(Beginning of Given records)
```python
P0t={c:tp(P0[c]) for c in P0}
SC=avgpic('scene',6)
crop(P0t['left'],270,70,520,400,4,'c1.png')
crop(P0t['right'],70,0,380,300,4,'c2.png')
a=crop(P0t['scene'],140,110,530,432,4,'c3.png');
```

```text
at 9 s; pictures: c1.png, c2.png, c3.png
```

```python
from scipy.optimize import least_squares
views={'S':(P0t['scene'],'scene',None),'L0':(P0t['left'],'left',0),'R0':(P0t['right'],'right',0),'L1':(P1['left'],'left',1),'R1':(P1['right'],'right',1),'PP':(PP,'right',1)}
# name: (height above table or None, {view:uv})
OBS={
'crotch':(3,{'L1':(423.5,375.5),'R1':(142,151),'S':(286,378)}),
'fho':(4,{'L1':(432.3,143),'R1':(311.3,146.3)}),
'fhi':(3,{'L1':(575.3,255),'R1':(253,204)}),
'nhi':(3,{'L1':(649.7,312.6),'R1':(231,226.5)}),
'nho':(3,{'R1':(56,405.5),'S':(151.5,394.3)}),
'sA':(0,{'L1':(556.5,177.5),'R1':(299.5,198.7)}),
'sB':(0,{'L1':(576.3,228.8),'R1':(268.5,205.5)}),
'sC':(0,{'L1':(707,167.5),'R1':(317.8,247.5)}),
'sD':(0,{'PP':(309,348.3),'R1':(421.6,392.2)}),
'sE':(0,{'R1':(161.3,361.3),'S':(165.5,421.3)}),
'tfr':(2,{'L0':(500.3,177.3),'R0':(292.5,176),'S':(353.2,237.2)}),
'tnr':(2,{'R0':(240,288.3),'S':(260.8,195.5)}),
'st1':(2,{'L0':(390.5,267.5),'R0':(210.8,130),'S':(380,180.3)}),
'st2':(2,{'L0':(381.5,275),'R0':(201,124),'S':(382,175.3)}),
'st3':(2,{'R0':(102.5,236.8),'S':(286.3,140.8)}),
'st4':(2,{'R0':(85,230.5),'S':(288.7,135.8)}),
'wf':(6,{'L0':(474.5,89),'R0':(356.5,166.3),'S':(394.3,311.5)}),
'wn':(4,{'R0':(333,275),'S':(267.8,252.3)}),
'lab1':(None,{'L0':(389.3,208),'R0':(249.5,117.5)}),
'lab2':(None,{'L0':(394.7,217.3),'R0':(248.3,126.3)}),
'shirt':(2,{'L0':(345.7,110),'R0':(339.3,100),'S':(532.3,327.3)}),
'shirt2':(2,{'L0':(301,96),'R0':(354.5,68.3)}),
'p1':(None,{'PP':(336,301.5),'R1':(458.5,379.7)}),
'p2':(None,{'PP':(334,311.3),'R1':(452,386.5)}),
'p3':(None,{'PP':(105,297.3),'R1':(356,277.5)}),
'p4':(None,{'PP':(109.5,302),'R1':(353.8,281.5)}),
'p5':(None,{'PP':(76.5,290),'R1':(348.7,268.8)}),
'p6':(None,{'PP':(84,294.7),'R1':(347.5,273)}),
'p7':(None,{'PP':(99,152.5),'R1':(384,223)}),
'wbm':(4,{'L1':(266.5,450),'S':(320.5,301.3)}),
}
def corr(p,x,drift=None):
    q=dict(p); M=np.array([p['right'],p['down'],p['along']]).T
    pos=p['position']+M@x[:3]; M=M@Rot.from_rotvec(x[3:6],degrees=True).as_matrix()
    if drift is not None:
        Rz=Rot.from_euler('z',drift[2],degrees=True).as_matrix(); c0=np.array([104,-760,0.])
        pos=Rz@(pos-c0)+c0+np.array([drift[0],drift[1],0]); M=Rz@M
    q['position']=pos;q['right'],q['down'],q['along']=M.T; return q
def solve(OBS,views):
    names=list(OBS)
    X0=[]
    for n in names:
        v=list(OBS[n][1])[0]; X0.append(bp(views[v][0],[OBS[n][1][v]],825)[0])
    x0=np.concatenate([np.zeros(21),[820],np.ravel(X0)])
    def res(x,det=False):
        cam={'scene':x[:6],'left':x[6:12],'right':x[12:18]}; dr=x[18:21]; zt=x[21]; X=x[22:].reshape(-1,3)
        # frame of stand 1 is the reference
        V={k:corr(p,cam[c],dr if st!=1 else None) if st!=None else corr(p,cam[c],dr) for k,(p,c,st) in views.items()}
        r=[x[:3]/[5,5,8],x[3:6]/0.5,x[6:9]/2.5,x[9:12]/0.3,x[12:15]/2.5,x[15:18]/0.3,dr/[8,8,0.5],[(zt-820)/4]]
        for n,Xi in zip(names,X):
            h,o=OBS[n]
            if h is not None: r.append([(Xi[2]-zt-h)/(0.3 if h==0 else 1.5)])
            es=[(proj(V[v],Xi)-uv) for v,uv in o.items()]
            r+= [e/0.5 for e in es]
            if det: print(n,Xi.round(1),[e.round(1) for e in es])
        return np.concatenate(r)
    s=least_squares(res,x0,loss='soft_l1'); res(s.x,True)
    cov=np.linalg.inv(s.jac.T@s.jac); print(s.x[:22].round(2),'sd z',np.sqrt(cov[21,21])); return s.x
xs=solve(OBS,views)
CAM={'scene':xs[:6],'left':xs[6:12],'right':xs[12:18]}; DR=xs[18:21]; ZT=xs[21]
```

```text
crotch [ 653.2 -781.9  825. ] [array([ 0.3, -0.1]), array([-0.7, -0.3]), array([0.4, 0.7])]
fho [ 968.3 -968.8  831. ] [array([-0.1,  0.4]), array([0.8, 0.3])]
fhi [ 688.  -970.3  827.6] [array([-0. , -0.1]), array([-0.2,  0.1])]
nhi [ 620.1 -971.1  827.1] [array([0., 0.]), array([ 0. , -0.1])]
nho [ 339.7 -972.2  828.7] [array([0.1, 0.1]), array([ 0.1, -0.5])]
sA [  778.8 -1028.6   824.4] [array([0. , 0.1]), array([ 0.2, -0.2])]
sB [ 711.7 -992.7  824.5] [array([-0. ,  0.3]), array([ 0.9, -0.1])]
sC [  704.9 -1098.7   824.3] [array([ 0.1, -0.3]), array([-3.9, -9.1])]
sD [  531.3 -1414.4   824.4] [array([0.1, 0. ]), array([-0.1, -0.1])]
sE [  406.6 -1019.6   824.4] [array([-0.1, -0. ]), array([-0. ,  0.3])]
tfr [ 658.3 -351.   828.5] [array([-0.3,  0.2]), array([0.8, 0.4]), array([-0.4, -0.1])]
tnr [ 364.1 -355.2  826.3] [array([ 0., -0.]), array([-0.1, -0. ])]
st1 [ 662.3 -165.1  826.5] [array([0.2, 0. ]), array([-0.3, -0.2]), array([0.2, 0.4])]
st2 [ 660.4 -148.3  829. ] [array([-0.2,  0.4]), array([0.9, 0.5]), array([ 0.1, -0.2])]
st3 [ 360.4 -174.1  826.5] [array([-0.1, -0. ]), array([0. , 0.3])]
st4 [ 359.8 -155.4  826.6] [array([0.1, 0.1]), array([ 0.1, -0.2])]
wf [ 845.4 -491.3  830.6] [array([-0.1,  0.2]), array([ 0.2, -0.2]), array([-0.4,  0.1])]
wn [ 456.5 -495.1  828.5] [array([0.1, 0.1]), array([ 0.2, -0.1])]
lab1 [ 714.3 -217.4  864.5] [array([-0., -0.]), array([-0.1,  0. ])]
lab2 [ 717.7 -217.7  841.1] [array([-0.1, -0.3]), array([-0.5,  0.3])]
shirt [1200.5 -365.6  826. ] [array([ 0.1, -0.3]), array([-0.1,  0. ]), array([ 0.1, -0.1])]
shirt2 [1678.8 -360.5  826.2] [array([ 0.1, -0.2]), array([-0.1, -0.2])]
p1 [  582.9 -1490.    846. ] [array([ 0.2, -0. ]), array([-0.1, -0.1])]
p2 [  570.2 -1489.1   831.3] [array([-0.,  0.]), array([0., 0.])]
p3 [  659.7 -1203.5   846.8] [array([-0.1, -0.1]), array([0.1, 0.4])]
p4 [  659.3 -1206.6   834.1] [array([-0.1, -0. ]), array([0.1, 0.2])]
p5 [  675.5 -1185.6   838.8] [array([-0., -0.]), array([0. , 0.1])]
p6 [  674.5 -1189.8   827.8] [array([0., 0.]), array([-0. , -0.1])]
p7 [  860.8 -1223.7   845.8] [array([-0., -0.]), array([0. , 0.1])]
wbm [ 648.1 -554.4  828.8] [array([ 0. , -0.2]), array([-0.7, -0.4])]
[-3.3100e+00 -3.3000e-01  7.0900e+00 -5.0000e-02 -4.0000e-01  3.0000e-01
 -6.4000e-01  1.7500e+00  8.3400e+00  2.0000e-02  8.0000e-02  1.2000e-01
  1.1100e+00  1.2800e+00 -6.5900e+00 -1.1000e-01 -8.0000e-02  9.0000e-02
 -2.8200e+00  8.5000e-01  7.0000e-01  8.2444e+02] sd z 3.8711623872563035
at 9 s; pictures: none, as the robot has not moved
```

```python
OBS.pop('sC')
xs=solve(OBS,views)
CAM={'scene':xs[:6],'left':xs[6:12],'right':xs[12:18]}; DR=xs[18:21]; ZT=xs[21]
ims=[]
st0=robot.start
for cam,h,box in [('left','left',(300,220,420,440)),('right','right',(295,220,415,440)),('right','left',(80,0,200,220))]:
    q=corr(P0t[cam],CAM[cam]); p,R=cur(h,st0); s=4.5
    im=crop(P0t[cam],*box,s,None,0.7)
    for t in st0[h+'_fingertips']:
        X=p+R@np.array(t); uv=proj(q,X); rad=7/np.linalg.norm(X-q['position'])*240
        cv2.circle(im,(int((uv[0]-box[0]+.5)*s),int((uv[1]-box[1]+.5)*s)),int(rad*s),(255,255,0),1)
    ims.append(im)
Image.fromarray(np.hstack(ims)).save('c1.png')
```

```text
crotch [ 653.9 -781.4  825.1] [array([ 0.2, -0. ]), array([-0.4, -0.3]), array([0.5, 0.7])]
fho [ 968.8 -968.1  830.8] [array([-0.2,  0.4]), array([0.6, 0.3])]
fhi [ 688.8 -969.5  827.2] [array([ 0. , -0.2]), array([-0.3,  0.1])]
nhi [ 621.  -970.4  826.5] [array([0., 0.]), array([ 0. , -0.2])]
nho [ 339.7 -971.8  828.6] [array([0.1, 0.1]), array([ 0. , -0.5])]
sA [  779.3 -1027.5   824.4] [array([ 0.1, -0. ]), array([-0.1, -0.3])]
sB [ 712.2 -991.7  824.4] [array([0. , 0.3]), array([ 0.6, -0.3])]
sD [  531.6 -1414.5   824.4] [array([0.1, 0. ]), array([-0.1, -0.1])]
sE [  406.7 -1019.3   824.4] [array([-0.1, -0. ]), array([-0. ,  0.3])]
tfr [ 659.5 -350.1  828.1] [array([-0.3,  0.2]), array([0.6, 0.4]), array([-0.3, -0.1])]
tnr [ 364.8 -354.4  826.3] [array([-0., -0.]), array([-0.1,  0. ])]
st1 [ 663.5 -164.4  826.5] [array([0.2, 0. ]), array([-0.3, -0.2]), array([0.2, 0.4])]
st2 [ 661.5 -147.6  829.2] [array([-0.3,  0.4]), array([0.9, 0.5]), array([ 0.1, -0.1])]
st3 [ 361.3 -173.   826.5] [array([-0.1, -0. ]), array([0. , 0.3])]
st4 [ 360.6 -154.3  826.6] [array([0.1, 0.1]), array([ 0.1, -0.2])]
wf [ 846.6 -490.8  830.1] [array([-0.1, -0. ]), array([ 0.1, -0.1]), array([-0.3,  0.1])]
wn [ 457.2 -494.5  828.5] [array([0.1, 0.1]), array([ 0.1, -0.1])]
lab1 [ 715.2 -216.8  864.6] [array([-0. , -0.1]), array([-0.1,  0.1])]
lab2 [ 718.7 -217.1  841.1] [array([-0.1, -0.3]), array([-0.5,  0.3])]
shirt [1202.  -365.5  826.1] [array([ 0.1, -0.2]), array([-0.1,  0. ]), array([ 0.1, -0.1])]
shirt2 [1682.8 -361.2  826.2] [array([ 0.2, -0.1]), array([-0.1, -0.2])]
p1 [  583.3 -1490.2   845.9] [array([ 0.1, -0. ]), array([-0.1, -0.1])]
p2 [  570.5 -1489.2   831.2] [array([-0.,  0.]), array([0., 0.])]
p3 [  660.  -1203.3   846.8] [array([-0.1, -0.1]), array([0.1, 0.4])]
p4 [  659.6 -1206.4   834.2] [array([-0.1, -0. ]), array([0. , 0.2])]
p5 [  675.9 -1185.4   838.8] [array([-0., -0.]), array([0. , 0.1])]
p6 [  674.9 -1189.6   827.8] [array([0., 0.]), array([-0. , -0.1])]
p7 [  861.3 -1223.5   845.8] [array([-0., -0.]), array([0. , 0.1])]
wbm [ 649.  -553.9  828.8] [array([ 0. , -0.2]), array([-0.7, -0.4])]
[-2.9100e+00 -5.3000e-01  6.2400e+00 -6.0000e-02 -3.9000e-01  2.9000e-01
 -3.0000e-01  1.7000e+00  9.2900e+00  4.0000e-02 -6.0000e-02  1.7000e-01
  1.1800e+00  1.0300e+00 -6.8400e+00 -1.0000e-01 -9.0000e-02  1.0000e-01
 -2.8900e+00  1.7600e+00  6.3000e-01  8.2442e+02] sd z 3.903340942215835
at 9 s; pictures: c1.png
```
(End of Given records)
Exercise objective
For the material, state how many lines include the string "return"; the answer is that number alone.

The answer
3